Наконец она все-таки столкнула со стола железную тарелку из-под хлеба: ее вихлястая пляска перешла в громовую дрожь и внезапно оборвалась. От железного хлябанья мать приоткрыла бессмысленные глаза и попросила принести таблетку аспирина. Лекарства хранились в старой коробке из-под обуви с одним оторвавшимся бортом, сверху заваленной останками поломанных очков. Сколько девочка ни рылась в целлофановых таблеточных упаковках, иногда стянутых резинками в пачки, иногда разодранных в шелуху – нигде не нашла даже обрывка слова «аспирин». На дне коробки, засыпанном белесой пылью и травяной лекарственной трухой, болталось множество таблеток россыпью: иные пожелтели и стали как костяные, иные мягко мазались на пальцы; между ними попадались лаковые пилюльки, побитые, но шустрые. Безымянные, они были так же опасны, как и неизвестные болезни, соответствующие им и представленные ими, подобно тому как изношенное платье бывает представлено сохранившимися пуговицами. Нервно всхлипнув, девочка выбрала между ними одну, поцелее и покрепче. Ей почудилось, что она сумеет обмануть неизбежное будущее, если притворится, будто отыскала нужное лекарство и вылечила мать.

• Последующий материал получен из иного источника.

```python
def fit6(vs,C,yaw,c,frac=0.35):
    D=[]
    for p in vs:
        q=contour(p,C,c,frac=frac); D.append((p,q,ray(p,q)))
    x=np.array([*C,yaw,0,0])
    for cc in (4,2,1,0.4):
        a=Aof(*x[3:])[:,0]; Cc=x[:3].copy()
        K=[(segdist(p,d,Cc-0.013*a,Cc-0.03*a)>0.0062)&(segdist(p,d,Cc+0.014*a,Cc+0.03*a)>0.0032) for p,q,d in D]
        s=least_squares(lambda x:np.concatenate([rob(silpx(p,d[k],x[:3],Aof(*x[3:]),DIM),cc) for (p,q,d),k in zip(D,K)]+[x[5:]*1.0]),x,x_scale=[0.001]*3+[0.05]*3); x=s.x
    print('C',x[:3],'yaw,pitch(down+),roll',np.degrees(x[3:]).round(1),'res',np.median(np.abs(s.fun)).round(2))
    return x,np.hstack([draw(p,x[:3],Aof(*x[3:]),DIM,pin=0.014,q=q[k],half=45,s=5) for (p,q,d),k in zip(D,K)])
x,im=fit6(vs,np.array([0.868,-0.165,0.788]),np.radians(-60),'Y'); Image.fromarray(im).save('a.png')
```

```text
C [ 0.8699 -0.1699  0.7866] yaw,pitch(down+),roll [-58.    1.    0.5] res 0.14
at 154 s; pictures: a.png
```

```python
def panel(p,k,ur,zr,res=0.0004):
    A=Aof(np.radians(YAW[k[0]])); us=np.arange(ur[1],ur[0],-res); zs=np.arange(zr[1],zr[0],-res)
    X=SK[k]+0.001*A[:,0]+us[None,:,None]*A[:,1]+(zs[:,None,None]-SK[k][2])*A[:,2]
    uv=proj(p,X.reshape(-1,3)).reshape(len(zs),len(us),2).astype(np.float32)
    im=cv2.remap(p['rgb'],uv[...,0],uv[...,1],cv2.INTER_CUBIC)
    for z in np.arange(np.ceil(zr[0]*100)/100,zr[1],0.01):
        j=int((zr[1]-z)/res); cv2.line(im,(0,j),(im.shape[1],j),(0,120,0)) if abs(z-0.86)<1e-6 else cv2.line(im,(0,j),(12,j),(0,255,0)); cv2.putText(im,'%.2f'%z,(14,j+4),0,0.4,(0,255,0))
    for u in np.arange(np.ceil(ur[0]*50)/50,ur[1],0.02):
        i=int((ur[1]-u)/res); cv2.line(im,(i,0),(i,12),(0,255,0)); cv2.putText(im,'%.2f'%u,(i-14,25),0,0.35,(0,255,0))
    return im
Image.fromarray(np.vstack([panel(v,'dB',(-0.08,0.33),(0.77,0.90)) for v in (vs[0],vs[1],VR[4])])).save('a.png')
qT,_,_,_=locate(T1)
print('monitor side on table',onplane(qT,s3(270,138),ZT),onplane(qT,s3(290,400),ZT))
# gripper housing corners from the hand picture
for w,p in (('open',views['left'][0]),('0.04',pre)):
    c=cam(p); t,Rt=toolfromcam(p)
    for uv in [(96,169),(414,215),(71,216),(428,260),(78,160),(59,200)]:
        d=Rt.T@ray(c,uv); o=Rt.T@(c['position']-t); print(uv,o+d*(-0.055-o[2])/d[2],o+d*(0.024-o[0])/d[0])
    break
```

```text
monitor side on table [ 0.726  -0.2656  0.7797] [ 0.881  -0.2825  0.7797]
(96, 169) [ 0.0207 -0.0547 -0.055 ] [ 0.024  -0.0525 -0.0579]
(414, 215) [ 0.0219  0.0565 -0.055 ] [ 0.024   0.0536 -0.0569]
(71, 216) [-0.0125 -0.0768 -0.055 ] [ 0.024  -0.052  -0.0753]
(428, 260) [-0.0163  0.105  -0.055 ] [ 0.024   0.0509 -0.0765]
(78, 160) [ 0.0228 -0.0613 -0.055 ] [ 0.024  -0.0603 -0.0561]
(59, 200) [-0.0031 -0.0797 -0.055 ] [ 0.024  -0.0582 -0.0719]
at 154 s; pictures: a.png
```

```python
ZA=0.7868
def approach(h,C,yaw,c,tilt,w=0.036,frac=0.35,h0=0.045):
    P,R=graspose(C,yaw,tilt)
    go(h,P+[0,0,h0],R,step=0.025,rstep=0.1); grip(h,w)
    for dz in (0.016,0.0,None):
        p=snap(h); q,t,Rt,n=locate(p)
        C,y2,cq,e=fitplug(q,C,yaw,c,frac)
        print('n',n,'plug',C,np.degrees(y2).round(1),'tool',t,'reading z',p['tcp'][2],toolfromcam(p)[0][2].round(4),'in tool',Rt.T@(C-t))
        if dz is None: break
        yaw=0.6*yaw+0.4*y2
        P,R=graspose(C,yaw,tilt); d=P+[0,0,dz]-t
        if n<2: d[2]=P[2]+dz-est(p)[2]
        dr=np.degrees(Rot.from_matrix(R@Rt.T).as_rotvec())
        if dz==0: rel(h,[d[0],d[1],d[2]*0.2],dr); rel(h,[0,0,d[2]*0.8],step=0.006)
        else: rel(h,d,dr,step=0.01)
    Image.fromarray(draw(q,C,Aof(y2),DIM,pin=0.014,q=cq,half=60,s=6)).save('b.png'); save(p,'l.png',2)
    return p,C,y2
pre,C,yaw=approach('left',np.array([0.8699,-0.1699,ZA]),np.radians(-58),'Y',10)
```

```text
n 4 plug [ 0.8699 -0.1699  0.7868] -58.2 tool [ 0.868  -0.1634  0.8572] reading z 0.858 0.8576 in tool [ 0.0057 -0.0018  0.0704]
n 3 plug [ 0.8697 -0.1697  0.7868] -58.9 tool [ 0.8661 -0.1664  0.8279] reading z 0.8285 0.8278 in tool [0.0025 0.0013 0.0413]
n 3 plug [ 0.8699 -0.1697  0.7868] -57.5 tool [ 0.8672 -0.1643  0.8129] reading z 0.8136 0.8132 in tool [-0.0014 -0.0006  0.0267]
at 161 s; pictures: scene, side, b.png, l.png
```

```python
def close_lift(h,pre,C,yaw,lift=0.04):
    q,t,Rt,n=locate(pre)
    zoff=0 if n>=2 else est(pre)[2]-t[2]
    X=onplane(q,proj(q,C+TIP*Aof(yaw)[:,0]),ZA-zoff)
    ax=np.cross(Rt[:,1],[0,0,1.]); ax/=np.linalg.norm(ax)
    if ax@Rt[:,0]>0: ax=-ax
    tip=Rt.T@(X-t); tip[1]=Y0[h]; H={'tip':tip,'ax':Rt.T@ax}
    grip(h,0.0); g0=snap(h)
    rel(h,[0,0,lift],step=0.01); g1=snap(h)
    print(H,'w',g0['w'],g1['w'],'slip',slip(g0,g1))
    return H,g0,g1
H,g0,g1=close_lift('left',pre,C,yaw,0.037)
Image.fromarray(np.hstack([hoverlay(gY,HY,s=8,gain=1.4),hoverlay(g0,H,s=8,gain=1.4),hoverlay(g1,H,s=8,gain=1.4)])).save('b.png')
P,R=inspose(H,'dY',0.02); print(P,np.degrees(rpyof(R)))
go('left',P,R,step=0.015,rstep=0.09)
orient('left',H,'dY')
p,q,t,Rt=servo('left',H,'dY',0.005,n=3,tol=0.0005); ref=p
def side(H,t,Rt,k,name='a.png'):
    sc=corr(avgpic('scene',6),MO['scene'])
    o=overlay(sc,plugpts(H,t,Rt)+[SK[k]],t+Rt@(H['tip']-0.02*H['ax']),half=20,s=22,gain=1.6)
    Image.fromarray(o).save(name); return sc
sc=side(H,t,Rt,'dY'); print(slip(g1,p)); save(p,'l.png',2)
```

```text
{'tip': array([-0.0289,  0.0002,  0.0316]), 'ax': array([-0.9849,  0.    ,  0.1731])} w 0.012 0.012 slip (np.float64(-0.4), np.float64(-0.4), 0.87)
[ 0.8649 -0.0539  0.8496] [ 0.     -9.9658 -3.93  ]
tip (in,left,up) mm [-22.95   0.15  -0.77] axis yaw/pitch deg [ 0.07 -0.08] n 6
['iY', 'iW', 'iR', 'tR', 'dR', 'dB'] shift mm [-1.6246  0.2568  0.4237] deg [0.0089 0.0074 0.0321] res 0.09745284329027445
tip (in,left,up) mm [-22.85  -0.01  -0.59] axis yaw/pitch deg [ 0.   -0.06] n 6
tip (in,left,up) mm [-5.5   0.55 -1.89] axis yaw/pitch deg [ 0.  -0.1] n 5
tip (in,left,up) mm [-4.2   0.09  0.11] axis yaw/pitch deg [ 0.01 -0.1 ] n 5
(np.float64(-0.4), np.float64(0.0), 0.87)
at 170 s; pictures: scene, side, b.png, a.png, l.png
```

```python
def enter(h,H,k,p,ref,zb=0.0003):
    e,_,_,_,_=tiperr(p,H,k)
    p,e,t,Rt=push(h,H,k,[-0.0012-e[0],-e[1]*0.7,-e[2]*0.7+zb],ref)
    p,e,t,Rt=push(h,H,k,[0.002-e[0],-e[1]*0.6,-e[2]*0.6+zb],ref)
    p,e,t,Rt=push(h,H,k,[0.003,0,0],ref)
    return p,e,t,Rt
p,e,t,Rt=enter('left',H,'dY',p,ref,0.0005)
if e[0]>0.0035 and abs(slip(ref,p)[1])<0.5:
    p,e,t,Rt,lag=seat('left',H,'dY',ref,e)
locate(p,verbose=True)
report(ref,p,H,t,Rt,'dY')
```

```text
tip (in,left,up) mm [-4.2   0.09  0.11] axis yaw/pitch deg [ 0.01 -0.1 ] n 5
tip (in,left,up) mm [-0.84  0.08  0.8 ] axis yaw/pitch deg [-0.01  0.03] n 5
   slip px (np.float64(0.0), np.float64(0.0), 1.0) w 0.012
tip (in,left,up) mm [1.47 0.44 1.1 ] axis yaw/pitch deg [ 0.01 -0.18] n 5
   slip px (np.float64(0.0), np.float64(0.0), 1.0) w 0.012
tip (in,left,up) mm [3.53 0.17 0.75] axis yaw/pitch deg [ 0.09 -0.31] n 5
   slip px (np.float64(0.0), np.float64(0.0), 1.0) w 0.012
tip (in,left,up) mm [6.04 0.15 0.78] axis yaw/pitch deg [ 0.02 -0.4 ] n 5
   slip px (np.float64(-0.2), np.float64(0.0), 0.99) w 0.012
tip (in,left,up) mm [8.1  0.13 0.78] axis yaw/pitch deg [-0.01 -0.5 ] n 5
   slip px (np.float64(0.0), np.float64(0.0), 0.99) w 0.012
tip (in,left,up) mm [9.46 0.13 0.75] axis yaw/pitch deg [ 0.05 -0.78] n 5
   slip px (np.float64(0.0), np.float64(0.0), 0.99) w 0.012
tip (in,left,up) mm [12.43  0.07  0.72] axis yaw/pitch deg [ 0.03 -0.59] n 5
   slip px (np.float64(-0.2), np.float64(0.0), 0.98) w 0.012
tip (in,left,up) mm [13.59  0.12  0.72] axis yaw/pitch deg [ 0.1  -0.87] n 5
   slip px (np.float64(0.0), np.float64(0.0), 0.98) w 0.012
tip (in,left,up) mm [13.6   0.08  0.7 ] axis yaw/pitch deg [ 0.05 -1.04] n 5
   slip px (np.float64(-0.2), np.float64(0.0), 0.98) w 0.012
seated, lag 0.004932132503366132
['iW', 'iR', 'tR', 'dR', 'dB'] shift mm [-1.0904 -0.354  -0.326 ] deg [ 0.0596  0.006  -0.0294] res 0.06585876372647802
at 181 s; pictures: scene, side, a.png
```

На кухне девочка плюхнула из графина в захлебнувшийся стакан целую бульбу воды, облив себе руку и клеенку со вчерашними крошками! Внезапно ей показалось, что она действительно одна в квартире. Хрипел и жидко проливался в раковину слабенький кран, стучало на пол с толстой трубы, покрытой каплями воды и отверделой масляной краски; мутно и толсто, будто смерзшиеся в лед, зеленели на подоконнике молочные бутылки. Все вокруг сделалось чужое, ничего нельзя было трогать без хозяйки, чье отсутствие ощущалось гораздо сильнее, чем когда она уходила в вечернюю школу или в магазин. В эту минуту девочка впервые догадалась, что со временем должна покинуть этот дом,– и когда через двадцать четыре года, обнаружив и оставив потерявшуюся мать в областной онкологии, Катерина Ивановна, как была в пальто и резиновых сапогах с налипшими листьями, прошла зачем-то на кухню, она сразу узнала свое детское ощущение. На кухне капало, капало – со звоном в раковину, тупо в пол,– казалось, это уличный дождь проникает сквозь верхние этажи и заливает брошенную квартиру. Казалось, равномерный холодный дождь образовался в воздухе из давнего снега и размочил его побитые остатки в мелкие извилистые лужицы; время повернуло вспять. Лежалая осень снова развесилась по деревьям больничного городка, где мама махала Катерине Ивановне из окна своей палаты, и было такое чувство, будто ее четвертый корпус – это поезд, который вот-вот отойдет от перрона, и хотелось, чтобы скорее истекли томительные минуты прощания. Вернувшись в опустелую квартиру, Катерина Ивановна сидела праздно, будто маленькая девочка, пока Маргарита тихонько шуршала в комнате, собирая ее к себе. Дом из целой коробки вдруг превратился во что-то сквозное, в лежащую на улице груду кое-как составленных перекрытий с забытыми вещами внутри, а земля вокруг сделалась твердая и ничего не принимала на переработку, далее вода держалась в лужах будто в глиняной посуде. Катерина Ивановна подумала, что теперь все умершее и испорченное будет оставаться на поверхности и складываться в горы, угловатые и словно бы костлявые,– и тут же вспомнила, что эта мысль уже приходила в детстве, когда она впервые испугалась маминых похорон.